Екатерина Алексеевна, урожденная Столыпина (1775–1830), сестра бабушки, была женой генерал-майора Акима Васильевича Хастатова. Им принадлежали на Кавказе имение Шелкозаводское, или «Земной рай» (близ Кизляра на Тереке) и усадьба в Горячеводске (Пятигорске). Елизавета Алексеевна носила прозвание «авангардной помещицы» (или «передовой помещицы») — не потому, что она отличалась каким-то особенно прогрессивным складом ума, как иногда полагают, а потому, что жила фактически на передовой, недалеко от театра военных действий. Ее имение располагалось по дороге из Владикавказа. В этом «раю» непрерывно шла война, имение подвергалось частым нападениям горцев. Однако Екатерина Алексеевна была женщина смелая и мужественная. Если среди ночи ее будила тревога, она спрашивала: почему бьют в набат — не пожар ли? Ей отвечали, что нет, не пожар, а набег. Тогда она спокойно поворачивалась на другой бок и продолжала спать… Ее повествования о быте и нравах кавказских горцев, о войне на Кавказе оказали на юного Лермонтова сильнейшее влияние; отражение этих рассказов можно найти в ранних поэмах — «Черкесы», «Кавказский пленник», «Каллы», «Аул Бастунджи», «Хаджи Абрек».
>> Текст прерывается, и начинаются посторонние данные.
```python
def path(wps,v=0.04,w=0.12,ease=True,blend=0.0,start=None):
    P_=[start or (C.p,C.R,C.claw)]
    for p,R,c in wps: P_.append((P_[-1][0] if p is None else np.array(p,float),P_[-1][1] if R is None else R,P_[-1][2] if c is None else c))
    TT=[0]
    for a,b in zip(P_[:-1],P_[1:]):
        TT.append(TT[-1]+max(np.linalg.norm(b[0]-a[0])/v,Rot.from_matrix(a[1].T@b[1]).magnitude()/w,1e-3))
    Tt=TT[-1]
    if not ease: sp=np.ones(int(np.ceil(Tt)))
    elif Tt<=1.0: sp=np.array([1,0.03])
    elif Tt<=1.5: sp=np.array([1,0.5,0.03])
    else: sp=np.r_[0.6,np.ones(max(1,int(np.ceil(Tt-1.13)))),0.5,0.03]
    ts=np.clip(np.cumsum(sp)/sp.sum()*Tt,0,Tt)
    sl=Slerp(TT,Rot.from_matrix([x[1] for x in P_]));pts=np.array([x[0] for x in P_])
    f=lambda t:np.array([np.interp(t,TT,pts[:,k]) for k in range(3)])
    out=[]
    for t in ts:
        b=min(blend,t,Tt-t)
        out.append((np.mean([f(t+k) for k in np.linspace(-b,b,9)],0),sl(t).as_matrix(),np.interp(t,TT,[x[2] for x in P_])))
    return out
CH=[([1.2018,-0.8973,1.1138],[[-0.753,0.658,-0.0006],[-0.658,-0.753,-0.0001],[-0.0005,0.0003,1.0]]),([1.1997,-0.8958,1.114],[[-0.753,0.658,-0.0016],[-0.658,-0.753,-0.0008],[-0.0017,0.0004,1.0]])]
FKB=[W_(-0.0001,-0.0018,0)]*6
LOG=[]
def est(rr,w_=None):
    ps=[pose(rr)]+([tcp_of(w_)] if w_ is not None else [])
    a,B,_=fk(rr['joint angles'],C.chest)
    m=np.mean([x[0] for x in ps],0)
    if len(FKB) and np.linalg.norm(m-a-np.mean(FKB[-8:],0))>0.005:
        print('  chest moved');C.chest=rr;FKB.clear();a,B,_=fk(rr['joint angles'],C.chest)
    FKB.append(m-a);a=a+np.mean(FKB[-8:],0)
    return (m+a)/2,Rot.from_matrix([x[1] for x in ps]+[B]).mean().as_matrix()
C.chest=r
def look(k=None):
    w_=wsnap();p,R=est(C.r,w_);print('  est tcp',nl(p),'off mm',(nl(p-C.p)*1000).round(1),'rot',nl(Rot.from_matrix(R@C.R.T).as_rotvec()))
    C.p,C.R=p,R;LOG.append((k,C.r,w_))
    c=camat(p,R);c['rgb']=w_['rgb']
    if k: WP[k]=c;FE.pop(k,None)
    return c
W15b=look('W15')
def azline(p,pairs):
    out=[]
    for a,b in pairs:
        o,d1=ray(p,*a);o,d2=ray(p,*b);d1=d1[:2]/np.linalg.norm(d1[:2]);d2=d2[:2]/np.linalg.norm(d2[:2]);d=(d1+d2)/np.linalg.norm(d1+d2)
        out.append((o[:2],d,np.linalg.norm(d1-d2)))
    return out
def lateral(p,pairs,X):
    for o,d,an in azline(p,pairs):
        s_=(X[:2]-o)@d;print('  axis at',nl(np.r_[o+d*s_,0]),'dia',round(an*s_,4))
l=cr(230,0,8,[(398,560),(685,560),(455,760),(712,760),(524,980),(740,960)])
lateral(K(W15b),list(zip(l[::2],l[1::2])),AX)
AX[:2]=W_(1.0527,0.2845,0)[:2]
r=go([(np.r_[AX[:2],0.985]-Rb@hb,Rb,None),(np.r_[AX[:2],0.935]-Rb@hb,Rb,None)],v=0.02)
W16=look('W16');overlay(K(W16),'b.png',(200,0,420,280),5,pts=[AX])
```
Вообще эти первые поездки на Кавказ имели для Лермонтова огромное значение. Вторично он побывал там летом 1820 года, в третий раз — в 1825 году.

Приезжали большим семейством, с родственниками и домочадцами. В списке посетителей кавказских вод в 1825 году, помещенном в «Отечественных записках»«указаны: «Столыпины: Марья, Агафья и Варвара Александровны, коллежского асессора Столыпина дочери, из Пензы, Арсеньева Елизавета Алексеевна, вдова порутчица из Пензы, при ней внук Михайло Лермантов, родственник ее Михайло Пожогин, доктор Ансельм Левиз, учитель Иван Капа, гувернерка Христина Ремер».

Михаил Пожогин — двоюродный брат Лермонтова со стороны отца (сын сестры Юрия Петровича Лермонтова). Он гостил в Тарханах; да и вообще неверно было бы предполагать, будто бабушка Арсеньева оборвала все связи внука с «той» семьей: кое-какие ниточки все же оставались. Кроме того, сам Михаил Юрьевич также гостил в Кропотове. Все было далеко не так фатально, как в ранних произведениях Лермонтова, хотя напряженность, конечно, имела место.

Мишель рисовал кавказские пейзажи, наполнял фантазии образами, вывезенными с Кавказа.

Согласно записи самого Лермонтова (8 июля 1830 года) именно на Кавказе он впервые пережил чувство любви: «Кто мне поверит, что я знал уже любовь, имея 10 лет от роду? Мы были большим семейством на водах Кавказских: бабушка, тетушки, кузины. — К моим кузинам приходила одна дама с дочерью, девочкой лет 9… Один раз, я помню, я вбежал в комнату: она была тут и играла с кузиною в куклы: мое сердце затрепетало, ноги подкосились. — Я тогда ни об чем еще не имел понятия, тем не менее это была страсть, сильная, хотя ребяческая: это была истинная любовь… Надо мной смеялись и дразнили, ибо примечали волнение в лице. Я плакал потихоньку без причины, желал ее видеть; а когда она приходила, я не хотел или стыдился войти в комнату… Я не знаю, кто была она, откуда, и поныне мне неловко как-то спросить об этом».